The first tab within OxTS-LIO is where all the required files are mentioned in the previous section input.
If multiple LiDAR files are added these will be combined into a single GAD file.
In the next tab, several file options can be selected before processing.
LiDAR model and type is required for the Georeferencer part of the processing, you will also need to specify the LiDAR type in the LIO configuration file as well.
By default the configuration settings for the INS data are extracted from the RD file, however these may not be an improved configuration, which is recommended. So, either an NCOM can be input and an improved config will be calculated from this, or a separate config from another folder can be selected.
Enable file cleanup will automatically delete the raw pointcloud produced from Georeferencer, which can be quite large, as well as the input LiDAR data and any duplicate NCOM/GAD files.
The processing options tab controls the settings for both the GAD processing as well as the resulting NCOM.
GNSS recovery settings are set to -1 by default (which uses the default receiver settings), and controls the number of unexpected GNSS updates that are ignored before being forced to use them.
The Zero Velocity Updates (ZVU) is a very powerful tool that drastically reduces drift when stationary in GNSS outage, so it's recommended to enable this. The speed threshold and packets before activation can be altered, however the default values are recommended.
Advanced commands can also be added, these will affect the processed NCOMs.
Default configuration files can be found in the respective folders within the bin folder.
Georeferencer configuration file
The Georeferencer.cfg file contains the different settings used when combining the LiDAR and OxTS navigation data into a point cloud. This is then fed into the LiDAR odometry algorithm. Most of these settings can be left as the defaults, however the time offset may need to be changed as there could be a difference between the time epoch used to time sync the LiDAR data. It's important to remember the lidar_time_offset is measured in nanoseconds.
Certain values may need to be changed depending on the environment for example the "minmax" options can be varied to exclude certain features in the pointcloud, i.e. a car bonnet.
OxTS-LIO configuration file
This configuration file is specifically for producing the LiDAR odometry GAD file, and there is some overlap with the settings in the georeferencer.cfg file
The two key values to change are the "lidar" and "lidar_rpm" options, which will be specific to your own setup.
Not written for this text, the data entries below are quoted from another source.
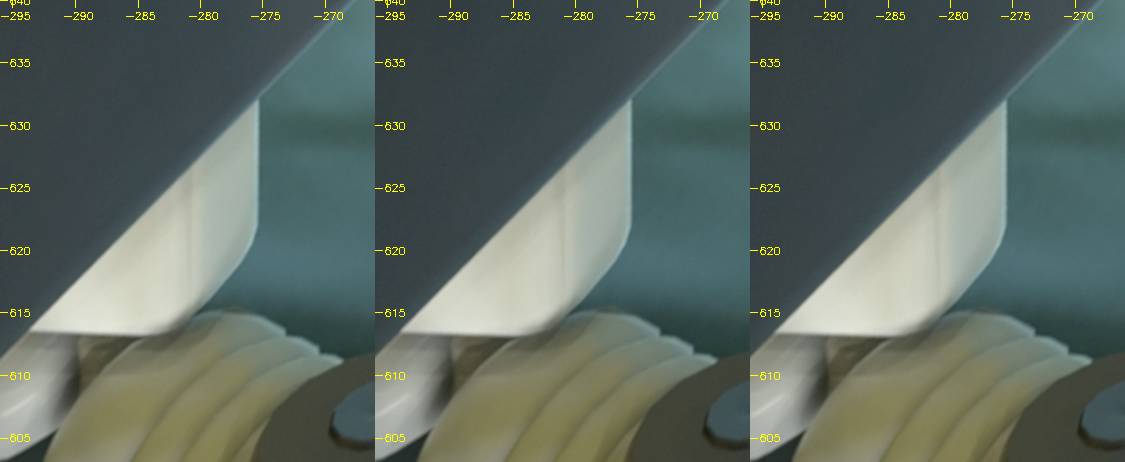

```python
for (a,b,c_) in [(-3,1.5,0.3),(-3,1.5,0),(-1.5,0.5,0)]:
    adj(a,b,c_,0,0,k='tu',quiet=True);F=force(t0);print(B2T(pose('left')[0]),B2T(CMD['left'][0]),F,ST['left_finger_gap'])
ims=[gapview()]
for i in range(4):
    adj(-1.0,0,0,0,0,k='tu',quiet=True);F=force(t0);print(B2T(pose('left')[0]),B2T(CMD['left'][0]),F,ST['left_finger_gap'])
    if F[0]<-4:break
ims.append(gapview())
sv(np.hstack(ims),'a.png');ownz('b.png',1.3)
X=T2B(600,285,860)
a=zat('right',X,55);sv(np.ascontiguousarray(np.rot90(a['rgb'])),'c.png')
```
LIO can technically support any LiDAR type that is supported within Georeferencer, however only the following have been added:
[*] Ouster 0 models appear to have configurable angular resolution independently of RPM. When using these models, one must specify horizontal_scanpoints as well as the lidar model.
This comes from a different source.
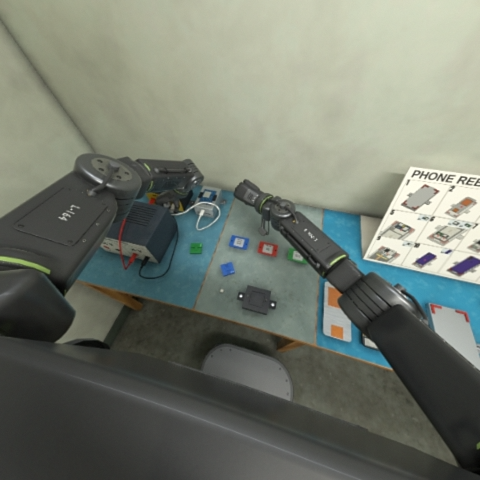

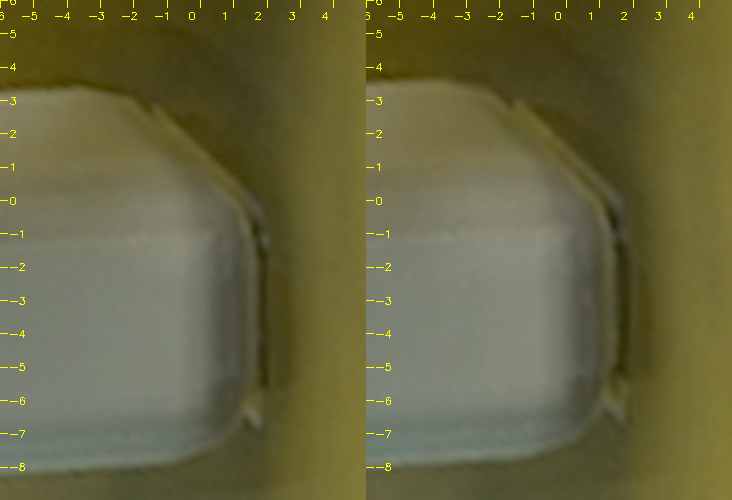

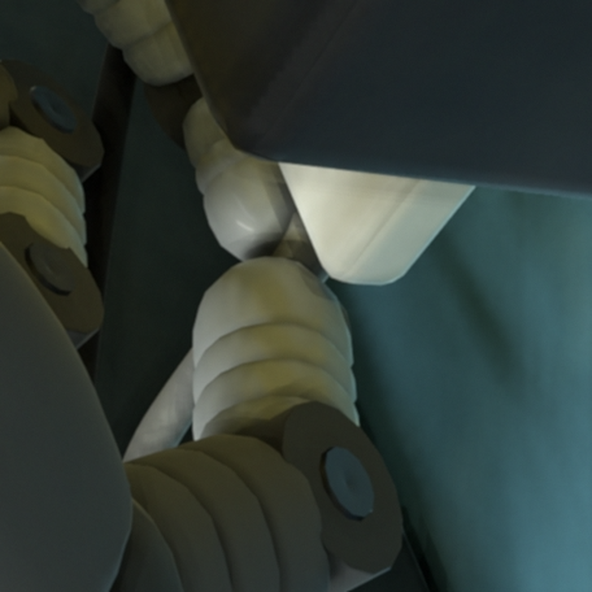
[Implemented but untested]
If your LiDAR type is not listed above but is supported by OxTS Georeferencer then we will happily add support for it and distribute an updated version of LIO for your use.
Processing should produce a folder called lio, which will contain all outputs from the GUI. The most important file is the "output.gad" file, this is an OxTS format which contains all the LiDAR odometry and will be used along side the RD file to produce an aided NCOM.
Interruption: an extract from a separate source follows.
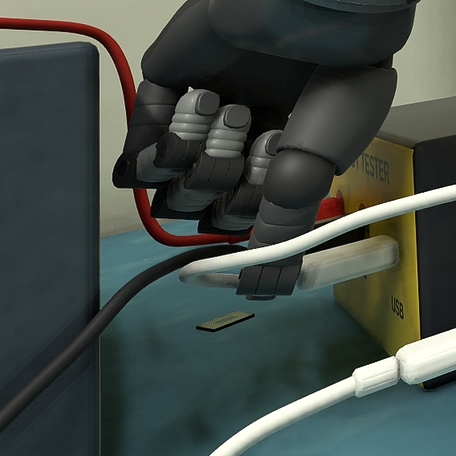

The GUI will do this for you, and depending on the processing mode selected (simulated or combined) there will an "unaided_sim"/"unaided_cmb" and "sim"/"cmb" folder, the latter will contain the NCOM aided with the GAD file. You can then view both for of these in NAVGraph to compare the effect LIO had. To check when the NCOM is aided, you can look for "GPS Velocity mode" being in "Gen Aid (34)".
An "Analysis" folder will be produced which will contain all the report graphs such as GAD vs NCOM velocities and comparisons of forward vs backward processing of unaided and aided NCOMs.